A classe III da NIH foi subdividida em duas subclasses; categoria III A, que corresponde à CPPS inflamatória, caracterizada pela presença de um número superior a 5 leucócitos por campo na urina colhida após massagem prostática; a categoria III B, denominada CPPS não inflamatória quando o número de leucócitos naquele espécime urinário é nulo ou inferior a 5. Essa divisão difere na conduta terapêutica e no manejo desses pacientes. 
Categoria IV; prostatite inflamatória assintomática, que como nome mesmo define, apresenta células inflamatórias nas espécimes coletadas, porém com os pacientes sem sintomatologia alguma. Pode ser identificada em indivíduos investigados por: infertilidade (evidência de inflamação seminal), hiperplasia prostática benigna, casos de adenocarcinoma prostático e doentes com PSA elevado.
Toque retal: Próstata aumentada e dolorosa é sugestiva de prostatite. Consistência pétrea levanta a suspeita de carcinoma.

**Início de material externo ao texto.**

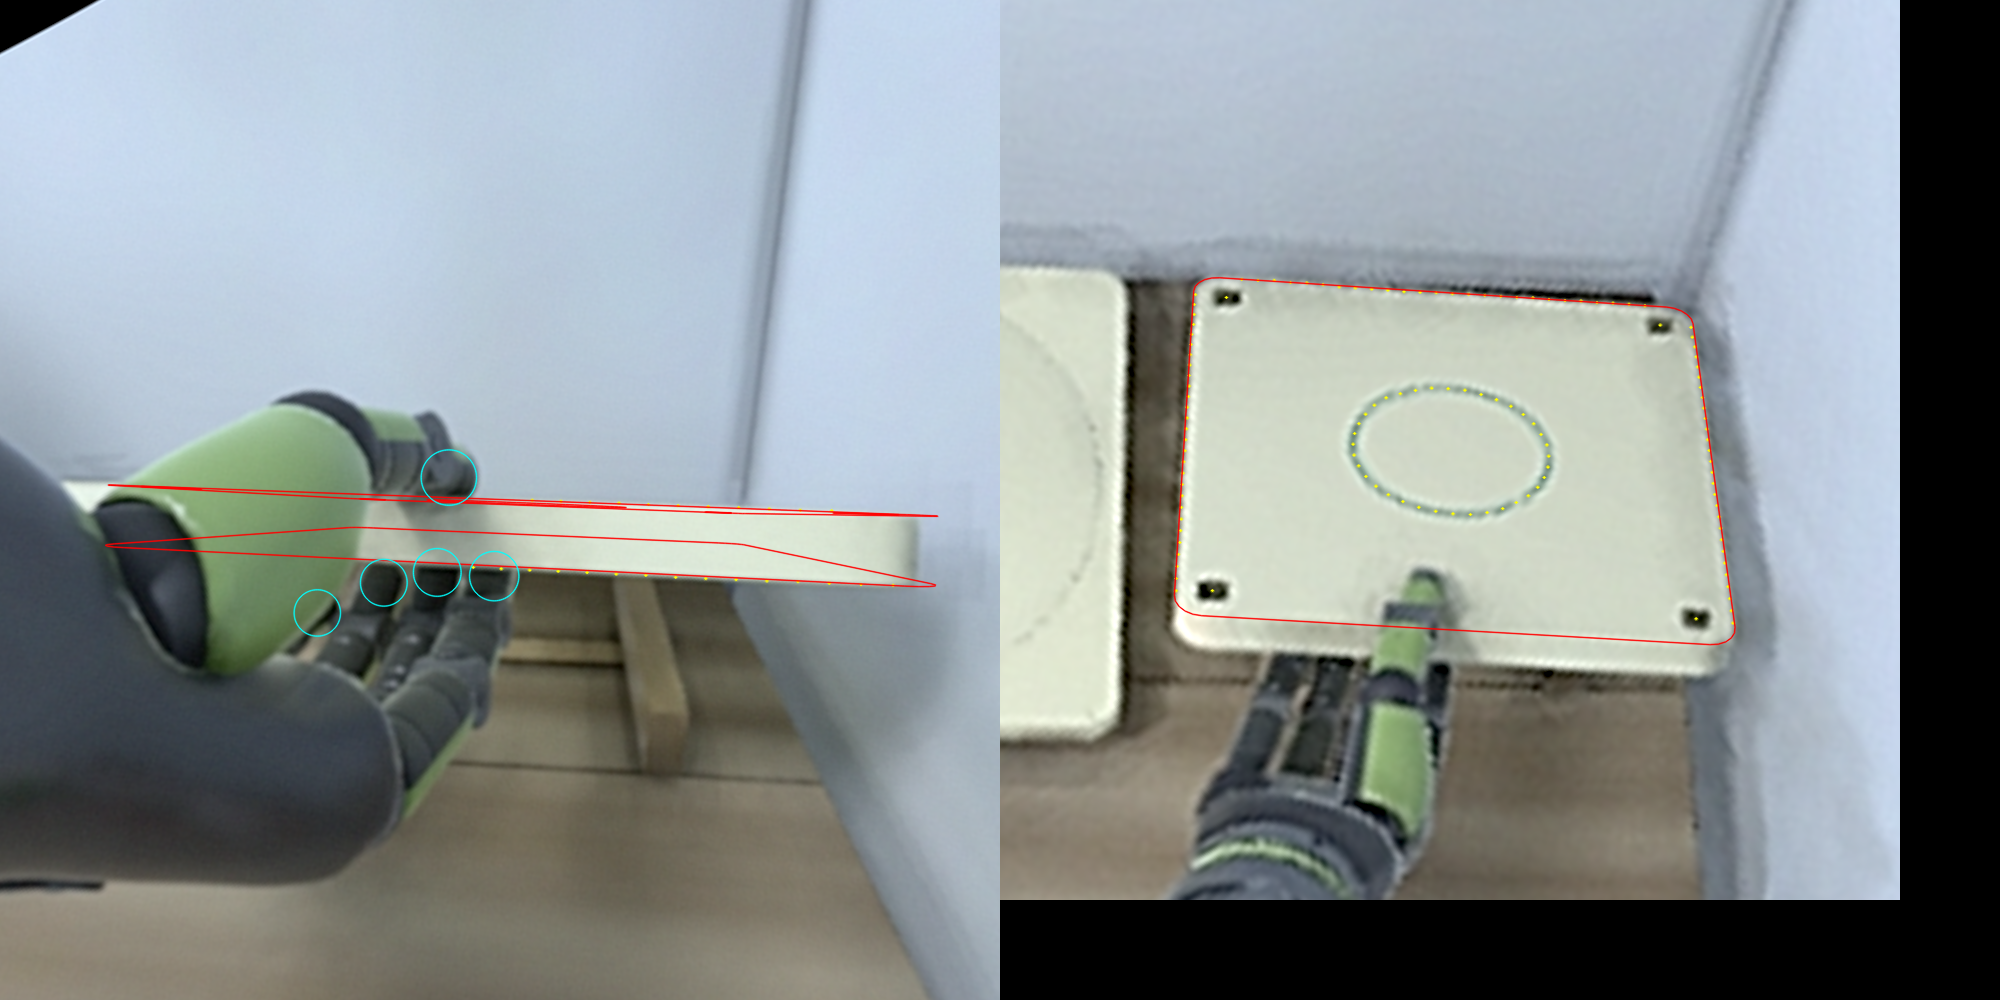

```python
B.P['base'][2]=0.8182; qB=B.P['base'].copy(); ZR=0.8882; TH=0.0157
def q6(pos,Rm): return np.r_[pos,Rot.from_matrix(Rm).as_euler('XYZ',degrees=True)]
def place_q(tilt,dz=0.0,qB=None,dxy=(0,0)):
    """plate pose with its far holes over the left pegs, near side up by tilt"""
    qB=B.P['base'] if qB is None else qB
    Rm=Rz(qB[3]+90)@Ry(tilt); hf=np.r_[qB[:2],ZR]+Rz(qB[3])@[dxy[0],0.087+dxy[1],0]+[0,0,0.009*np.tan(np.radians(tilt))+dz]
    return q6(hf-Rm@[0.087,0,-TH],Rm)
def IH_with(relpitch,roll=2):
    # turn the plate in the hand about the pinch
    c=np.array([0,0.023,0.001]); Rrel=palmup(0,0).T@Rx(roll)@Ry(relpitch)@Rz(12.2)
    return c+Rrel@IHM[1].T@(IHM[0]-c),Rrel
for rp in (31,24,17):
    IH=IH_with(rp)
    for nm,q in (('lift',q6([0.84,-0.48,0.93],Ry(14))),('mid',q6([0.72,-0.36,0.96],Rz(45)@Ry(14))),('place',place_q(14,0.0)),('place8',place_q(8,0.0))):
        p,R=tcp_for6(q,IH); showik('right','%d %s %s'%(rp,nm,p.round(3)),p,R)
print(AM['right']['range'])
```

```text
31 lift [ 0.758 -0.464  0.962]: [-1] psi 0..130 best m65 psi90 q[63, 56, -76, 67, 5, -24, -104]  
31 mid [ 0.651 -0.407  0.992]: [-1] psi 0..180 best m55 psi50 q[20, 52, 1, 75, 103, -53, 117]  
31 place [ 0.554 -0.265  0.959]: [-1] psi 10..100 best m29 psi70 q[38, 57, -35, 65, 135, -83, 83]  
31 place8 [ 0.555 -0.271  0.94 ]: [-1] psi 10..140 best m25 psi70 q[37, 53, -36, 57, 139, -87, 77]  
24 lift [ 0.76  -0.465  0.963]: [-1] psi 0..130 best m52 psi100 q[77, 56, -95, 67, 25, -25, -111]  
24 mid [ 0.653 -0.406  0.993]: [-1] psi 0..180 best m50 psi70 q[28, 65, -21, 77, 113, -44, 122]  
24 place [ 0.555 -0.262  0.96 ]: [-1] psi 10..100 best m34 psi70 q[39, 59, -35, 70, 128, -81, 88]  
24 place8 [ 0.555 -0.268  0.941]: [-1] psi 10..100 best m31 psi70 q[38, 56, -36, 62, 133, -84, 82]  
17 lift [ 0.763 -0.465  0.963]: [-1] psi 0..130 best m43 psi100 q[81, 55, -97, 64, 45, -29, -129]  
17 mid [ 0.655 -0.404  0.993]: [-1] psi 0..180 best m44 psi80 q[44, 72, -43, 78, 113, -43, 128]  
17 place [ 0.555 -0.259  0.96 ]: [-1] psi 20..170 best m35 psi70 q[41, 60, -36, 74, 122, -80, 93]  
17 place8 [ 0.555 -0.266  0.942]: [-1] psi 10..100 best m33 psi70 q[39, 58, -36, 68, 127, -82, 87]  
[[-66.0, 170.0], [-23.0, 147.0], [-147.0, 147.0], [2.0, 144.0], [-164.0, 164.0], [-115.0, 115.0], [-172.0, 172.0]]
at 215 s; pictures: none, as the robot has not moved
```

A história clínica também é útil para afastar outras etiologias.Veja: a presença de febre caracteriza a prostatite infecciosa;
A presença de piúria significativa deve indicar a pesquisa de infecção do trato urinário ou prostatite, por exame bacteriológico (coloração de Gram + cultura). 
Prostatite é uma causa não maligna do aumento de PSA.
Quando se trata de hematúria “urológica”, consideramos basicamente três suspeitas diagnósticas principais: infecção urinária (pielonefrite, cistite, uretrite ou prostatite), nefrolitíase e tumores uroepiteliais.
O diagnóstico de prostatite não é comumente baseado na biópsia, pois os achados histológicos são inespecíficos e a biópsia de uma prostatite infectada pode resultar em sepse.  A exceção é a prostatite granulomatosa, que pode produzir endurecimento da próstata, levando à biópsia para descartar um câncer de próstata.
Tratamento 
-Alívio da dor 
-Banhos de assento para aliviar a dor e o espasmo. 
-Tratamento medicamentoso
- Tratamento cirúrgico: nos casos refratários ou para drenagem de abscesso.
→ Prevenção: são medidas que evitam o surgimento ou o agravamento de uma doença/condição patológica.
a) Prevenção primária: é a ação tomada para remover causas e fatores de risco de um problema de saúde individual ou populacional antes do desenvolvimento de uma condição clínica. Inclui promoção da saúde e proteção específica (ex.: imunização, uso de preservativos)
b) Prevenção secundária: é a ação realizada para detectar um problema de saúde em estágio inicial, muitas vezes em estágio subclínico, no indivíduo ou na população, facilitando o diagnóstico definitivo, o tratamento e reduzindo ou prevenindo sua disseminação e os efeitos de longo prazo (ex.: rastreamento, diagnóstico precoce).
c) Prevenção terciária: é a ação implementada para reduzir em um indivíduo ou população os prejuízos funcionais consequentes de um problema agudo ou crônico, incluindo reabilitação (ex.: prevenir complicações do diabetes, reabilitar paciente pós-infarto – IAM ou acidente vascular cerebral).
d) Prevenção quaternária: é a detecção de indivíduos em risco de intervenções, diagnósticas e/ou terapêuticas, excessivas para protegê-los de novas intervenções médicas inapropriadase sugerir-lhes alternativas eticamente aceitáveis.
»	Primária: ações voltadas para atuar no controle dos fatores pré-patogênicos, evitando o aparecimento do estímulo e, consequentemente, da doença.
»	Secundária: o foco é o indivíduo que já adquiriu a doença e precisa de ações que evitem o agravo ou a morte, como diagnóstico, tratamento precoce e limitação da invalidez.
»	Terciária: consiste na prevenção ou melhora da incapacidade, sendo a atividade de reabilitação seu principal trabalho.